Pattern formation by turbulent cascades: the case of odd viscosity

We study the influence of non-dissipative viscosity on fluid turbulence. Such viscosity, called odd, Hall or gyro viscosity, can emerge in chiral systems ranging from plasma and bio-active media to quantum fluids. We show that odd viscosity has a tendency to revert the turbulent cascade at a characteristic length scale, leading to a non-dissipative arrest of the kinetic energy transfer and hence accumulation of energy at intermediate scales. We identify this as a paradigmatic example of non-linear pattern formation.
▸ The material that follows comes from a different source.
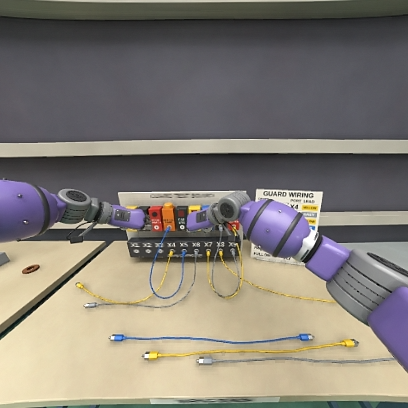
The observed phenomenology can be understood from a generalization of the Taylor-Proudman theorem, leading to an interpretation of odd viscosity as an effective, wavenumber dependent rotation, which crucially has a stronger effect at larger wavenumbers, contrary to canonical rotating turbulence. The fundamental consequence, which we unveil using a combination of large scale simulations and scaling theory, is that both direct and inverse energy cascades carry energy to the characteristic intermediate scale, leading to selection of a dominant wavelength in the flow. Beyond odd viscosity, this type of cascade-induced pattern formation may play an important role in several natural systems including atmospheric flows, stellar plasma such as the solar wind, as well as the pulverization of objects or the coagulation of droplets where mass rather than energy cascades.